Leia o fragmento de Memórias Póstumas de
Brás Cubas, de Machado de Assis:
“Talvez espante ao
leitor a franqueza com que lhe exponho e realço a minha mediocridade; advirta
que a franqueza é a primeira virtude de um defunto. Na vida, o olhar da
opinião, o contraste dos interesses, a luta das cobiças obrigam a gente a calar
os trapos velhos, a disfarçar os rasgões e os remendos, a não estender ao mundo
as revelações que faz à consciência; e o melhor da obrigação é quando, a força
de embaçar os outros, embaça-se um homem a si mesmo, porque em tal caso
poupa-se o vexame, que é uma sensação penosa e a hipocrisia, que é um vício
hediondo. Mas, na morte, que diferença! que desabafo! que liberdade! Como a
gente pode sacudir fora a capa, deitar ao fosso as lentejoulas, despregar-se,
despintar-se, desafeitar-se, confessar lisamente o que foi e o que deixou de
ser! Porque, em suma, já não há vizinhos, nem amigos, nem inimigos, nem
conhecidos, nem estranhos; não há plateia. O olhar da opinião, esse olhar agudo
e judicial, perde a virtude, logo que pisamos o território da morte; não digo
que ele se não estenda para cá, e nos não examine e julgue; mas a nós é que não
se nos dá do exame nem do julgamento. Senhores vivos, não há nada tão
incomensurável como o desdém dos finados.”

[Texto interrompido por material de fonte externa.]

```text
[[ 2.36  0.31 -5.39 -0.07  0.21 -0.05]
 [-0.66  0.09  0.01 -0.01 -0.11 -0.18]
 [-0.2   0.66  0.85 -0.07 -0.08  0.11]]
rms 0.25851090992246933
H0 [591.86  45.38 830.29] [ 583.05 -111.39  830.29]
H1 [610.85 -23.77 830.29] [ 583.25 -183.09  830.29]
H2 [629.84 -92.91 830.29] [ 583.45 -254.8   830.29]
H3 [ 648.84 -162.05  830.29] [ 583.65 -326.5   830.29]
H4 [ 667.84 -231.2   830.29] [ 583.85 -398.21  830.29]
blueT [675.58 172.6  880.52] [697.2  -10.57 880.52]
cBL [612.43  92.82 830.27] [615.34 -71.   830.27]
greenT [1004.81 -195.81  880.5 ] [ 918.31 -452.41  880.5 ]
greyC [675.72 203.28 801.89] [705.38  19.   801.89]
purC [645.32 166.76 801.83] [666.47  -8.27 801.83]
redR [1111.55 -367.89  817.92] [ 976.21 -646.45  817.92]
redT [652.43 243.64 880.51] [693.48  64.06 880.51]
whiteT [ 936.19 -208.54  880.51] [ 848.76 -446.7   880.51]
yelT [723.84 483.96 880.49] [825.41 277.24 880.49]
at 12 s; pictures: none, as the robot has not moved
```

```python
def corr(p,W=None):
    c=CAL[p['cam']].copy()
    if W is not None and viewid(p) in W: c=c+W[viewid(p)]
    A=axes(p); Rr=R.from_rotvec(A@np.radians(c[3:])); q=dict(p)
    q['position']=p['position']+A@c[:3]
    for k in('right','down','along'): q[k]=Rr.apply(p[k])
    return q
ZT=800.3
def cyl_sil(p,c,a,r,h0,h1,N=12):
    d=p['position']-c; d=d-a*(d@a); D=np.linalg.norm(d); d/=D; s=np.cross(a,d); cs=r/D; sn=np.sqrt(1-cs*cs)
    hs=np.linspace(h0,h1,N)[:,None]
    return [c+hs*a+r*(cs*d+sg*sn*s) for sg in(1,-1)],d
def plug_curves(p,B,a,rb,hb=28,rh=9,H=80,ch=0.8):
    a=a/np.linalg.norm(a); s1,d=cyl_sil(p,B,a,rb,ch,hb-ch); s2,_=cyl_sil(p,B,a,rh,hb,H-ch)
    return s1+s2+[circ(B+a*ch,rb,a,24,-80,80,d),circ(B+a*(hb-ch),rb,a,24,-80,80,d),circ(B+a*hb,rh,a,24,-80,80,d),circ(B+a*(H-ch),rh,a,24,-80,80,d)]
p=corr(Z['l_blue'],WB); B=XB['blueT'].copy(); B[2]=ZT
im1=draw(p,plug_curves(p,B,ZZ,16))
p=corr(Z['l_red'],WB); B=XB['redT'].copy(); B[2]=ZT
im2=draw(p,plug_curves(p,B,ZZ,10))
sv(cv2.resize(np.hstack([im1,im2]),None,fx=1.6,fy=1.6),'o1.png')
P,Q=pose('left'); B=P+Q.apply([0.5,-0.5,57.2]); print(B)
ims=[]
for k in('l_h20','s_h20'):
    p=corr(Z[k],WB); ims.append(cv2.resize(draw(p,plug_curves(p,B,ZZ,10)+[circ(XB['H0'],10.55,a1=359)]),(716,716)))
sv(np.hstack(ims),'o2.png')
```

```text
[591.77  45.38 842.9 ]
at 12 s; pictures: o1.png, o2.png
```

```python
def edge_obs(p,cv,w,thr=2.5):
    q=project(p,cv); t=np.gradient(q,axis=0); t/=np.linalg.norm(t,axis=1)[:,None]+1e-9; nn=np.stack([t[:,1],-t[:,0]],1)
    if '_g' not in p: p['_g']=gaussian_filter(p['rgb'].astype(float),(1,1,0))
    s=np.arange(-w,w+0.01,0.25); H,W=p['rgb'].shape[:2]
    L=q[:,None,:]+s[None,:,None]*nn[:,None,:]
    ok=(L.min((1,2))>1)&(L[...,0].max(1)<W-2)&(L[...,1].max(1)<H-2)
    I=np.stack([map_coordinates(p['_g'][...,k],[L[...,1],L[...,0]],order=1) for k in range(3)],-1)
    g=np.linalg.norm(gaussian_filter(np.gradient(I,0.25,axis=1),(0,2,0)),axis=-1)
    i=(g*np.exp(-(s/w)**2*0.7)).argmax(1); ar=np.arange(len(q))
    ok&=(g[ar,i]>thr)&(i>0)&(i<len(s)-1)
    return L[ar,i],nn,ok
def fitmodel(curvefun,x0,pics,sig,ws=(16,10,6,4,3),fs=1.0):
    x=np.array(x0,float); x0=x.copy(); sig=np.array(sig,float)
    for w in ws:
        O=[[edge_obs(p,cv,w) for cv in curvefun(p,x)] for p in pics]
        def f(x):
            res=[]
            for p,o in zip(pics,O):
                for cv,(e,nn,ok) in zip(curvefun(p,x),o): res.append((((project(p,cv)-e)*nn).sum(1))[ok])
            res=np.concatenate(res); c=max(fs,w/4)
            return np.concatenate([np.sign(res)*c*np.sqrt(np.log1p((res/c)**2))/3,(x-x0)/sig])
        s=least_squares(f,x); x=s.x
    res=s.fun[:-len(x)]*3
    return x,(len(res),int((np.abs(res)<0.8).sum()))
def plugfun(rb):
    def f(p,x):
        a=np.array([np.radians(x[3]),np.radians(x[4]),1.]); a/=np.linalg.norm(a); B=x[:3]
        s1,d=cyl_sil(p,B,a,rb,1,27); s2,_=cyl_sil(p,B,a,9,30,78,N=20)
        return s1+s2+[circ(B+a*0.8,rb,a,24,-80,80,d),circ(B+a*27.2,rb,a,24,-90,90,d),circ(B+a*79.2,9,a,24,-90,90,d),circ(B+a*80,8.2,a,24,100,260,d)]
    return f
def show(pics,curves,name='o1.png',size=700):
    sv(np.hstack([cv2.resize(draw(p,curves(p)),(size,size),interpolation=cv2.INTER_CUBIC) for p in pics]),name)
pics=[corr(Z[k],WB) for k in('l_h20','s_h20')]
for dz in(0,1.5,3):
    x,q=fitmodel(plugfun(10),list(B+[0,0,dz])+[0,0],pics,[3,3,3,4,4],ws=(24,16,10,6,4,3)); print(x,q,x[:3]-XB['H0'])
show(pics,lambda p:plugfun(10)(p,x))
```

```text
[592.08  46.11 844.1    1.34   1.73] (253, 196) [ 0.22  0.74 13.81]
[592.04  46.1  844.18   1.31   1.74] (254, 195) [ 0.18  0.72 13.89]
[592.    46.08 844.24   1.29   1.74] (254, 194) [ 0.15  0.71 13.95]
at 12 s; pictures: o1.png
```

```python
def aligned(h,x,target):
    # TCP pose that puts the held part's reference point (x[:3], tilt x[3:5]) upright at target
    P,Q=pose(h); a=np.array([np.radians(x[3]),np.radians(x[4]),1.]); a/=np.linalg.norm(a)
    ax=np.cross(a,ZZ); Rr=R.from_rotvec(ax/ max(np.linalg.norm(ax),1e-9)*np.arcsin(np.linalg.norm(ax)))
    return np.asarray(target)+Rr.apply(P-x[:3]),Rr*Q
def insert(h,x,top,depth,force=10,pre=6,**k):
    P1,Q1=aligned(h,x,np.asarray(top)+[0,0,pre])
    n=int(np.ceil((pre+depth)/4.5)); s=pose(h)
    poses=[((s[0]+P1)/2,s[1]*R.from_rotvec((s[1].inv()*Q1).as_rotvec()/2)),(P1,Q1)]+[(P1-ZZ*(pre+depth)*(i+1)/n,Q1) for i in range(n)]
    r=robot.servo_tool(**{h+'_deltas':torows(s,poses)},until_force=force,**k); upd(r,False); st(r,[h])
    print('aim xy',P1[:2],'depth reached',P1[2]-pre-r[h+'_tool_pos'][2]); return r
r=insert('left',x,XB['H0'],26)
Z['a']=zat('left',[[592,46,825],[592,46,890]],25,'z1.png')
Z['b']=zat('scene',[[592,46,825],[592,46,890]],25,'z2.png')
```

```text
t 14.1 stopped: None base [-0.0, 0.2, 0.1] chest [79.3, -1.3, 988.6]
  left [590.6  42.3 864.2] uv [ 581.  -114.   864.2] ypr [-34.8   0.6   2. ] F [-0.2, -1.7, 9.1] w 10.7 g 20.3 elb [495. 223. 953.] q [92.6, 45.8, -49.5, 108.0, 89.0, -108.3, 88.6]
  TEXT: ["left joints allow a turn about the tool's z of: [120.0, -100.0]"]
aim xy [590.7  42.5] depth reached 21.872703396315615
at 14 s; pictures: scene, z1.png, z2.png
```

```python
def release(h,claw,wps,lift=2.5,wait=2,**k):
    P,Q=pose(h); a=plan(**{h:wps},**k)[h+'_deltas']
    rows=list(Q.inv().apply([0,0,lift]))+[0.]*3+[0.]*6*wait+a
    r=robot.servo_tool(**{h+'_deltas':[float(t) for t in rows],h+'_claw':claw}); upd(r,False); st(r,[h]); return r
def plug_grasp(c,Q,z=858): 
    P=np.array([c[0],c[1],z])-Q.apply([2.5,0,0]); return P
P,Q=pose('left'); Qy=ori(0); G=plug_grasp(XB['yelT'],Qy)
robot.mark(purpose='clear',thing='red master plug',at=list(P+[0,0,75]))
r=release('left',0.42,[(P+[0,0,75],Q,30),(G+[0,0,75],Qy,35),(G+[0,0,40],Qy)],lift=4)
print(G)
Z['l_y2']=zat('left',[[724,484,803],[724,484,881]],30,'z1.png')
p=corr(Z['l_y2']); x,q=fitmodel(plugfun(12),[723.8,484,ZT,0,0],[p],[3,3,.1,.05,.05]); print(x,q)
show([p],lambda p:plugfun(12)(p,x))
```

1) No trecho dado, o narrador, que é um
defunto, fala sobre as vantagens em estar
morto, no que se refere a poder falar e agir com verdade. Essa afirmação
fica bem expressa em uma das frases iniciais. Que frase seria essa?
2) O fragmento “Na vida, o olhar da
opinião, o contraste dos interesses, a luta das cobiças obrigam a gente a calar
os trapos velhos” expressa que característica própria da literatura realista?
3) O que o autor quis dizer com “Mas, na
morte, que diferença! que desabafo! que liberdade! Como a gente pode sacudir
fora a capa, deitar ao fosso as lentejoulas, despregar-se, despintar-se,
desafeitar-se, confessar lisamente o que foi e o que deixou de ser! Porque, em
suma, já não há vizinhos, nem amigos, nem inimigos, nem conhecidos, nem
estranhos; não há platéia”?
GABARITO
1) A frase “advirta que a
franqueza é a primeira virtude de um defunto”.
2) A crítica aos valores sociais
da época, em que as pessoas agiam de maneira falsa e hipócrita.
3) O autor mostra implicitamente
nesse trecho que, sendo morto, o personagem não precisa mais se preocupar com a
opinião alheia, estando livre para agir conforme sua própria consciência, sem
se preocupar se será julgado pelos outros.